American track and field athlete (born 2000)

Tia Jones (born September 8, 2000) is an American track and field athlete who competes in hurdling and sprinting events.

Jones has been named USA Track & Field's Athlete of the Week after winning the 13-14 girl 100 m and 200 m hurdles and setting national and Junior Olympic records in both events at the USATF National Junior Olympic Track & Field Championships on July 28, 2013.
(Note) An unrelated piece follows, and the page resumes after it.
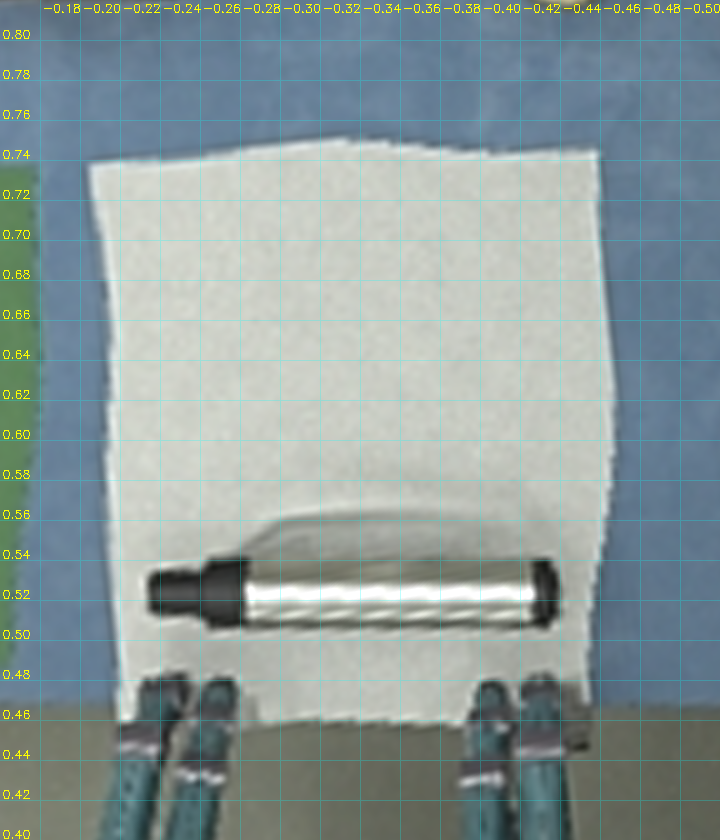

She won the 100-meter hurdles at the 2016 USA Junior Championships in a time of 12.84 seconds, which equaled Aliuska López's world junior record dating from 1987. It was the best ever time set by a 15-year-old athlete.

==Statistics==
===Circuit performances===

Grand Slam Track results
| Slam | Race group | Event | Pl. | Time | Prize money |
| 2025 Kingston Slam | Short hurdles | 100 m hurdles | 1st | 12.63 | US$50,000 |
| 100 m | 6th | 12.26 |
| 2025 Miami Slam | Short hurdles | 100 m hurdles | 2nd | 12.19 | US$25,000 |
| 100 m | 6th | 11.50 |
| 2025 Philadelphia Slam | Short hurdles | 100 m hurdles | 2nd | 12.60 | US$30,000 |
| 100 m | 7th | 11.66 |

===Personal bests===

| Event | Time (sec) | Venue | Date |
Outdoor events
| 100m | 11.50 | Miramar, Florida | May 2, 2025 |
| 200m | 23.81 | Greensboro, North Carolina | July 25, 2013 |
| 100 m hurdles | 12.19 | Miramar, Florida | May 2, 2025 |
Indoor events
| 60 m hurdles | 7.67 | Albuquerque, New Mexico | February 16, 2024 |

==Personal life==
Jones was engaged to NFL wide receiver, Xavier Worthy as announced in January 2025. By March of that year, the engagement appeared to have ended when Jones was granted a temporary restraining order against Worthy. Worthy has sought charges against Jones for theft and assault.